Mantas form a single-file train over the reef during mating. Twenty males may chase a single female. When she makes the final selection, she allows the male(s) to bite onto her long fin tip and slide beneath her for abdomen-to-abdomen copulation.

Because of the huge increase in interest, divers have flocked to see the mantas. Sherry no longer touches these magic carpets. A tour boat with 25 eager manta riders is simply too much pressure for even these most tempting and loveable of beasts. Still, the mantas of San Benedicto love human interaction. We’ve seen them, day after day, seek us out for rides and other interactions. The underbelly of the manta is especially sensitive. We used to swim under a manta and gently place a palm of our hand just forward of the vent and rub. Enraptured, the mantas simply stop swimming and sink, pushing us down with their slowly sinking mass.

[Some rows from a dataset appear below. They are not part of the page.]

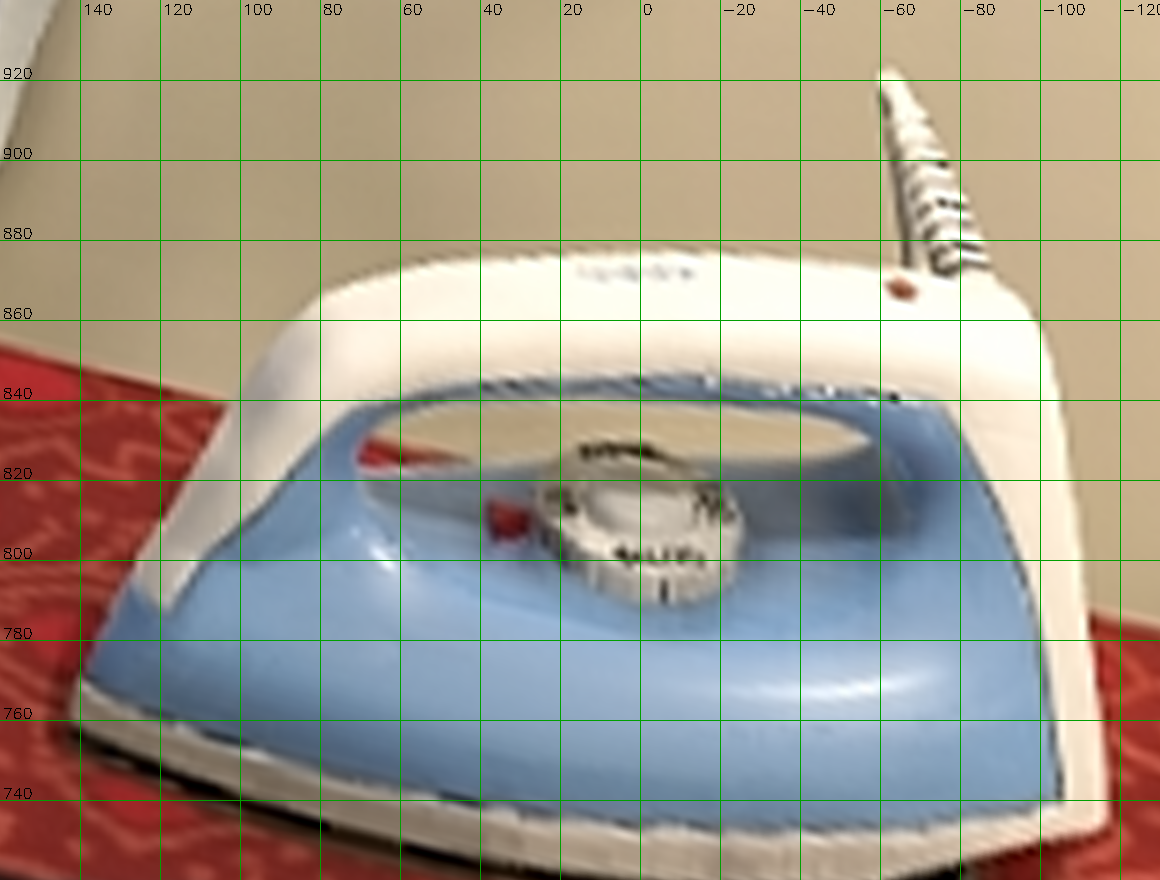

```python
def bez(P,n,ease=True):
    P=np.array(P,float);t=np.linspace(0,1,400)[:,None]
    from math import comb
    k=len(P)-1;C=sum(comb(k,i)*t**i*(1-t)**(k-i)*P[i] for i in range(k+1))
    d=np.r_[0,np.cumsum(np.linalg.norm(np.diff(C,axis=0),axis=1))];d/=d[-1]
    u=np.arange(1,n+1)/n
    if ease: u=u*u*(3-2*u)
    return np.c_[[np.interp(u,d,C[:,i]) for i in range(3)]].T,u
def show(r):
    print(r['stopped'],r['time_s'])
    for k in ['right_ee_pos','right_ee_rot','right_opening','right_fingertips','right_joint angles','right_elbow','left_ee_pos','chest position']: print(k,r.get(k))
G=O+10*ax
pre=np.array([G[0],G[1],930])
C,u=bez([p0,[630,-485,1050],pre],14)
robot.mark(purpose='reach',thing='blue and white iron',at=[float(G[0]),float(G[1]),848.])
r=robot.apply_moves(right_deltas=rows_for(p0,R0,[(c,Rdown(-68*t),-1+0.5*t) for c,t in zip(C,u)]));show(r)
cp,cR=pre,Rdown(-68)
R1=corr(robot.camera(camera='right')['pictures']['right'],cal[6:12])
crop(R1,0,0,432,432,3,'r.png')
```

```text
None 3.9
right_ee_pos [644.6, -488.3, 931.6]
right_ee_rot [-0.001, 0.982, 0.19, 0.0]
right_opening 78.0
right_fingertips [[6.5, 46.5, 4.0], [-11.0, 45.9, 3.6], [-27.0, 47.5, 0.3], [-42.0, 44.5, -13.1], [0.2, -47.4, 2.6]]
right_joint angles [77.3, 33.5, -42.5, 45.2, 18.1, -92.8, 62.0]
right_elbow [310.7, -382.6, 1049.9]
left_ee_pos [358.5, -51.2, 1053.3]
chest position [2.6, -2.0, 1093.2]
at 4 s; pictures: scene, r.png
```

Some mantas are hunted outright; others wind up as by-catch in nets. In Mexico, their dead value is about 40-cents a pound compared to the $10 to $20 that shark fins command (another sad story.) The slaughter of manta rays is senseless especially in light of their relative economic value. Andrea Tomba of the Cortez Club in La Paz, Mexico considers mantas a primary attraction drawing divers from around the world. He estimates that mantas contribute to an average daily income of $3,300-per-day for the 10 local diving tour operators. Sherry, Scott and anyone else who has ever swam with these gentle giants knows that the value of a manta experience cannot be calculated in dollars. For many of us, swimming with the majestic manta ray accounts for an experience of a lifetime.